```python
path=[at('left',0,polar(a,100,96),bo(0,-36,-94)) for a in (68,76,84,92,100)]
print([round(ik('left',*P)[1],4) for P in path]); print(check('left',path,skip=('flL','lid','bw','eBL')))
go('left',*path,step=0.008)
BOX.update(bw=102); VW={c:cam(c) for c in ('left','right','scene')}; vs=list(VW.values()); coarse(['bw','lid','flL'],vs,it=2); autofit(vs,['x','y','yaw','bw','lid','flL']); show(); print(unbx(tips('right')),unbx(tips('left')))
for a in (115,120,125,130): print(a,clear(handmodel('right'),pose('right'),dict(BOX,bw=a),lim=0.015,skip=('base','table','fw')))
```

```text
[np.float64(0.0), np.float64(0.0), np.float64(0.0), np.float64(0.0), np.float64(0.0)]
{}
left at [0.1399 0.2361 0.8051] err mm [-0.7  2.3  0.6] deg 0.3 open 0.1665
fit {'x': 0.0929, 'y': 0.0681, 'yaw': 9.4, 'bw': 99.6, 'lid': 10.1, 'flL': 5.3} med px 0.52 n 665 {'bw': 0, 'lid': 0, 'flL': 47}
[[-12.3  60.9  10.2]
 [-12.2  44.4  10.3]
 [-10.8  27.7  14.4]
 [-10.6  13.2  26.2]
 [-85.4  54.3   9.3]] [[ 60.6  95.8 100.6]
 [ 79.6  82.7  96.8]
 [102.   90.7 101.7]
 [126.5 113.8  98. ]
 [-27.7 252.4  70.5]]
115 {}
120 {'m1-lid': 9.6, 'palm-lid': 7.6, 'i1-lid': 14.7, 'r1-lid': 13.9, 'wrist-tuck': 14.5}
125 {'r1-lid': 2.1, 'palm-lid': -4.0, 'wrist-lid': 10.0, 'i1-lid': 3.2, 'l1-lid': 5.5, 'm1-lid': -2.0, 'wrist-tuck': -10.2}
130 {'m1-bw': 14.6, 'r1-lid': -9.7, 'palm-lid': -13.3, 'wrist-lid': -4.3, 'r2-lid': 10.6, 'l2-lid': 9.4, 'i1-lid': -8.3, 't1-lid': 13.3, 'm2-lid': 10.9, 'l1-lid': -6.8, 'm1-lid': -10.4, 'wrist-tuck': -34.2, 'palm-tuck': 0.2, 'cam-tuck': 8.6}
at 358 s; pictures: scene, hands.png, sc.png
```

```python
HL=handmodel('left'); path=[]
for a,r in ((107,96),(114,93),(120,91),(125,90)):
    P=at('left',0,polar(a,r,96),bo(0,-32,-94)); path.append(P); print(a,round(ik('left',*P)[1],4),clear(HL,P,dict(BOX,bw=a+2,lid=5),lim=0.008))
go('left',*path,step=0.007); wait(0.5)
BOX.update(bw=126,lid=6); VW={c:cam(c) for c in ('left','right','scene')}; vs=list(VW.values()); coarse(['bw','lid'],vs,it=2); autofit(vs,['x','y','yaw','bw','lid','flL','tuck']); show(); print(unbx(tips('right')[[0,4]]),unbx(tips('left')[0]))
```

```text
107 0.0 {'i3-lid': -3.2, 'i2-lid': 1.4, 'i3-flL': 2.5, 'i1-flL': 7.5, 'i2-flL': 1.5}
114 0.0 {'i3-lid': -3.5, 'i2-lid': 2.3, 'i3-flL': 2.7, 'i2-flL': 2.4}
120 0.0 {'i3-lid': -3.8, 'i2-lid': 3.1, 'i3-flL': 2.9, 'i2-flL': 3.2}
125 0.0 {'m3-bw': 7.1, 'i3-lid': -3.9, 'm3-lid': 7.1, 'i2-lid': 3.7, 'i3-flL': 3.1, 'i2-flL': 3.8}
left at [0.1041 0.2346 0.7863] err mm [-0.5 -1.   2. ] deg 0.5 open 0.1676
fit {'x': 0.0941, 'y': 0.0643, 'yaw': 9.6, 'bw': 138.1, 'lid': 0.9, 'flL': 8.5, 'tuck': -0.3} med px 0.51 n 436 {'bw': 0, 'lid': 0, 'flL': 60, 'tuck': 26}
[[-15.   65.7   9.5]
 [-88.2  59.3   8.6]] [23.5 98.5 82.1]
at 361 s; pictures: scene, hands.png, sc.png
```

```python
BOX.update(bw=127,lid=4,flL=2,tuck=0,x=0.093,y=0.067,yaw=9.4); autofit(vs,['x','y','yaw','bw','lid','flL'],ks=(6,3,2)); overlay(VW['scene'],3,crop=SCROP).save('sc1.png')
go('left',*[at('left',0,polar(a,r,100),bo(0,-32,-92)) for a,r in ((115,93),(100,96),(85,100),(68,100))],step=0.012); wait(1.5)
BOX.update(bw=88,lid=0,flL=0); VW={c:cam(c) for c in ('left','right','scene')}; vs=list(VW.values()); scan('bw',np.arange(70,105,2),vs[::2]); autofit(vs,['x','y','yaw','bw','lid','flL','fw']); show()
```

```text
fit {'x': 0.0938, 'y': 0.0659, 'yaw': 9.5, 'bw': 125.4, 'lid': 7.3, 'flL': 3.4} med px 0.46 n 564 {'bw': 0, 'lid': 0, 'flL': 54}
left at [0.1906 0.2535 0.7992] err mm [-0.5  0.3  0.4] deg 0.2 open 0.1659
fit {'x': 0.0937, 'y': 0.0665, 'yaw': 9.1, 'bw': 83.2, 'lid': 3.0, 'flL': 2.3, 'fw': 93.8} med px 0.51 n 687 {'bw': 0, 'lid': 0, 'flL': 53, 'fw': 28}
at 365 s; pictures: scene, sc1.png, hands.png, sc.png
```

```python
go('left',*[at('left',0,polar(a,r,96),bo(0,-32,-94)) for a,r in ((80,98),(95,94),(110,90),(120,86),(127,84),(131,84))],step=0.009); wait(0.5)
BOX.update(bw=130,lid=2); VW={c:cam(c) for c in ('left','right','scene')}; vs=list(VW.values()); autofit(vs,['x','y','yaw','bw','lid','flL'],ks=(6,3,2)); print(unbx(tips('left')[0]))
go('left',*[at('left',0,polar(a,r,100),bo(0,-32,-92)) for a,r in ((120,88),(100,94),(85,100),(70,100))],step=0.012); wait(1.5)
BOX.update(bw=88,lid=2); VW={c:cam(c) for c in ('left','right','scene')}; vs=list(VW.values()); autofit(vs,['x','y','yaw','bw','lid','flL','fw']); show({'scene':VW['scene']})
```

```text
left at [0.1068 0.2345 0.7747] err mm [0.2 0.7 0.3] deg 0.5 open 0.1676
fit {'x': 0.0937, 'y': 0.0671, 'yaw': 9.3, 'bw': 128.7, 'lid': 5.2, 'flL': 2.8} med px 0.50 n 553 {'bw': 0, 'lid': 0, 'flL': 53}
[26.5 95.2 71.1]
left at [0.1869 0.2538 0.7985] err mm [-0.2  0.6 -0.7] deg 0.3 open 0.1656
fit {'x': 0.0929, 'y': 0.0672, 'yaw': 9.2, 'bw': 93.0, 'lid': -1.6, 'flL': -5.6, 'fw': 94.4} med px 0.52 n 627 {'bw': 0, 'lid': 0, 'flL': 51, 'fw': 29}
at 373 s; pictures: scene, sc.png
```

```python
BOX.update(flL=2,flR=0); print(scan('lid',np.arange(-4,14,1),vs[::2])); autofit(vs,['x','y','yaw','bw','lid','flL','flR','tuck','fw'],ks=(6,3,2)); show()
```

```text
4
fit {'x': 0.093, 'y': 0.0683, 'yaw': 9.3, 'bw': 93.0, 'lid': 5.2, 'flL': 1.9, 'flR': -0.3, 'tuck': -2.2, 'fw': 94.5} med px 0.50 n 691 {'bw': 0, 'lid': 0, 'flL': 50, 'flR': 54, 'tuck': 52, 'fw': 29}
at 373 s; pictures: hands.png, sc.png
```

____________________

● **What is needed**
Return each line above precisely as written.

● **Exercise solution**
```python
path=[at('left',0,polar(a,100,96),bo(0,-36,-94)) for a in (68,76,84,92,100)]
print([round(ik('left',*P)[1],4) for P in path]); print(check('left',path,skip=('flL','lid','bw','eBL')))
go('left',*path,step=0.008)
BOX.update(bw=102); VW={c:cam(c) for c in ('left','right','scene')}; vs=list(VW.values()); coarse(['bw','lid','flL'],vs,it=2); autofit(vs,['x','y','yaw','bw','lid','flL']); show(); print(unbx(tips('right')),unbx(tips('left')))
for a in (115,120,125,130): print(a,clear(handmodel('right'),pose('right'),dict(BOX,bw=a),lim=0.015,skip=('base','table','fw')))
```

```text
[np.float64(0.0), np.float64(0.0), np.float64(0.0), np.float64(0.0), np.float64(0.0)]
{}
left at [0.1399 0.2361 0.8051] err mm [-0.7  2.3  0.6] deg 0.3 open 0.1665
fit {'x': 0.0929, 'y': 0.0681, 'yaw': 9.4, 'bw': 99.6, 'lid': 10.1, 'flL': 5.3} med px 0.52 n 665 {'bw': 0, 'lid': 0, 'flL': 47}
[[-12.3  60.9  10.2]
 [-12.2  44.4  10.3]
 [-10.8  27.7  14.4]
 [-10.6  13.2  26.2]
 [-85.4  54.3   9.3]] [[ 60.6  95.8 100.6]
 [ 79.6  82.7  96.8]
 [102.   90.7 101.7]
 [126.5 113.8  98. ]
 [-27.7 252.4  70.5]]
115 {}
120 {'m1-lid': 9.6, 'palm-lid': 7.6, 'i1-lid': 14.7, 'r1-lid': 13.9, 'wrist-tuck': 14.5}
125 {'r1-lid': 2.1, 'palm-lid': -4.0, 'wrist-lid': 10.0, 'i1-lid': 3.2, 'l1-lid': 5.5, 'm1-lid': -2.0, 'wrist-tuck': -10.2}
130 {'m1-bw': 14.6, 'r1-lid': -9.7, 'palm-lid': -13.3, 'wrist-lid': -4.3, 'r2-lid': 10.6, 'l2-lid': 9.4, 'i1-lid': -8.3, 't1-lid': 13.3, 'm2-lid': 10.9, 'l1-lid': -6.8, 'm1-lid': -10.4, 'wrist-tuck': -34.2, 'palm-tuck': 0.2, 'cam-tuck': 8.6}
at 358 s; pictures: scene, hands.png, sc.png
```

```python
HL=handmodel('left'); path=[]
for a,r in ((107,96),(114,93),(120,91),(125,90)):
    P=at('left',0,polar(a,r,96),bo(0,-32,-94)); path.append(P); print(a,round(ik('left',*P)[1],4),clear(HL,P,dict(BOX,bw=a+2,lid=5),lim=0.008))
go('left',*path,step=0.007); wait(0.5)
BOX.update(bw=126,lid=6); VW={c:cam(c) for c in ('left','right','scene')}; vs=list(VW.values()); coarse(['bw','lid'],vs,it=2); autofit(vs,['x','y','yaw','bw','lid','flL','tuck']); show(); print(unbx(tips('right')[[0,4]]),unbx(tips('left')[0]))
```

```text
107 0.0 {'i3-lid': -3.2, 'i2-lid': 1.4, 'i3-flL': 2.5, 'i1-flL': 7.5, 'i2-flL': 1.5}
114 0.0 {'i3-lid': -3.5, 'i2-lid': 2.3, 'i3-flL': 2.7, 'i2-flL': 2.4}
120 0.0 {'i3-lid': -3.8, 'i2-lid': 3.1, 'i3-flL': 2.9, 'i2-flL': 3.2}
125 0.0 {'m3-bw': 7.1, 'i3-lid': -3.9, 'm3-lid': 7.1, 'i2-lid': 3.7, 'i3-flL': 3.1, 'i2-flL': 3.8}
left at [0.1041 0.2346 0.7863] err mm [-0.5 -1.   2. ] deg 0.5 open 0.1676
fit {'x': 0.0941, 'y': 0.0643, 'yaw': 9.6, 'bw': 138.1, 'lid': 0.9, 'flL': 8.5, 'tuck': -0.3} med px 0.51 n 436 {'bw': 0, 'lid': 0, 'flL': 60, 'tuck': 26}
[[-15.   65.7   9.5]
 [-88.2  59.3   8.6]] [23.5 98.5 82.1]
at 361 s; pictures: scene, hands.png, sc.png
```

```python
BOX.update(bw=127,lid=4,flL=2,tuck=0,x=0.093,y=0.067,yaw=9.4); autofit(vs,['x','y','yaw','bw','lid','flL'],ks=(6,3,2)); overlay(VW['scene'],3,crop=SCROP).save('sc1.png')
go('left',*[at('left',0,polar(a,r,100),bo(0,-32,-92)) for a,r in ((115,93),(100,96),(85,100),(68,100))],step=0.012); wait(1.5)
BOX.update(bw=88,lid=0,flL=0); VW={c:cam(c) for c in ('left','right','scene')}; vs=list(VW.values()); scan('bw',np.arange(70,105,2),vs[::2]); autofit(vs,['x','y','yaw','bw','lid','flL','fw']); show()
```

```text
fit {'x': 0.0938, 'y': 0.0659, 'yaw': 9.5, 'bw': 125.4, 'lid': 7.3, 'flL': 3.4} med px 0.46 n 564 {'bw': 0, 'lid': 0, 'flL': 54}
left at [0.1906 0.2535 0.7992] err mm [-0.5  0.3  0.4] deg 0.2 open 0.1659
fit {'x': 0.0937, 'y': 0.0665, 'yaw': 9.1, 'bw': 83.2, 'lid': 3.0, 'flL': 2.3, 'fw': 93.8} med px 0.51 n 687 {'bw': 0, 'lid': 0, 'flL': 53, 'fw': 28}
at 365 s; pictures: scene, sc1.png, hands.png, sc.png
```

```python
go('left',*[at('left',0,polar(a,r,96),bo(0,-32,-94)) for a,r in ((80,98),(95,94),(110,90),(120,86),(127,84),(131,84))],step=0.009); wait(0.5)
BOX.update(bw=130,lid=2); VW={c:cam(c) for c in ('left','right','scene')}; vs=list(VW.values()); autofit(vs,['x','y','yaw','bw','lid','flL'],ks=(6,3,2)); print(unbx(tips('left')[0]))
go('left',*[at('left',0,polar(a,r,100),bo(0,-32,-92)) for a,r in ((120,88),(100,94),(85,100),(70,100))],step=0.012); wait(1.5)
BOX.update(bw=88,lid=2); VW={c:cam(c) for c in ('left','right','scene')}; vs=list(VW.values()); autofit(vs,['x','y','yaw','bw','lid','flL','fw']); show({'scene':VW['scene']})
```

```text
left at [0.1068 0.2345 0.7747] err mm [0.2 0.7 0.3] deg 0.5 open 0.1676
fit {'x': 0.0937, 'y': 0.0671, 'yaw': 9.3, 'bw': 128.7, 'lid': 5.2, 'flL': 2.8} med px 0.50 n 553 {'bw': 0, 'lid': 0, 'flL': 53}
[26.5 95.2 71.1]
left at [0.1869 0.2538 0.7985] err mm [-0.2  0.6 -0.7] deg 0.3 open 0.1656
fit {'x': 0.0929, 'y': 0.0672, 'yaw': 9.2, 'bw': 93.0, 'lid': -1.6, 'flL': -5.6, 'fw': 94.4} med px 0.52 n 627 {'bw': 0, 'lid': 0, 'flL': 51, 'fw': 29}
at 373 s; pictures: scene, sc.png
```

```python
BOX.update(flL=2,flR=0); print(scan('lid',np.arange(-4,14,1),vs[::2])); autofit(vs,['x','y','yaw','bw','lid','flL','flR','tuck','fw'],ks=(6,3,2)); show()
```

```text
4
fit {'x': 0.093, 'y': 0.0683, 'yaw': 9.3, 'bw': 93.0, 'lid': 5.2, 'flL': 1.9, 'flR': -0.3, 'tuck': -2.2, 'fw': 94.5} med px 0.50 n 691 {'bw': 0, 'lid': 0, 'flL': 50, 'flR': 54, 'tuck': 52, 'fw': 29}
at 373 s; pictures: hands.png, sc.png
```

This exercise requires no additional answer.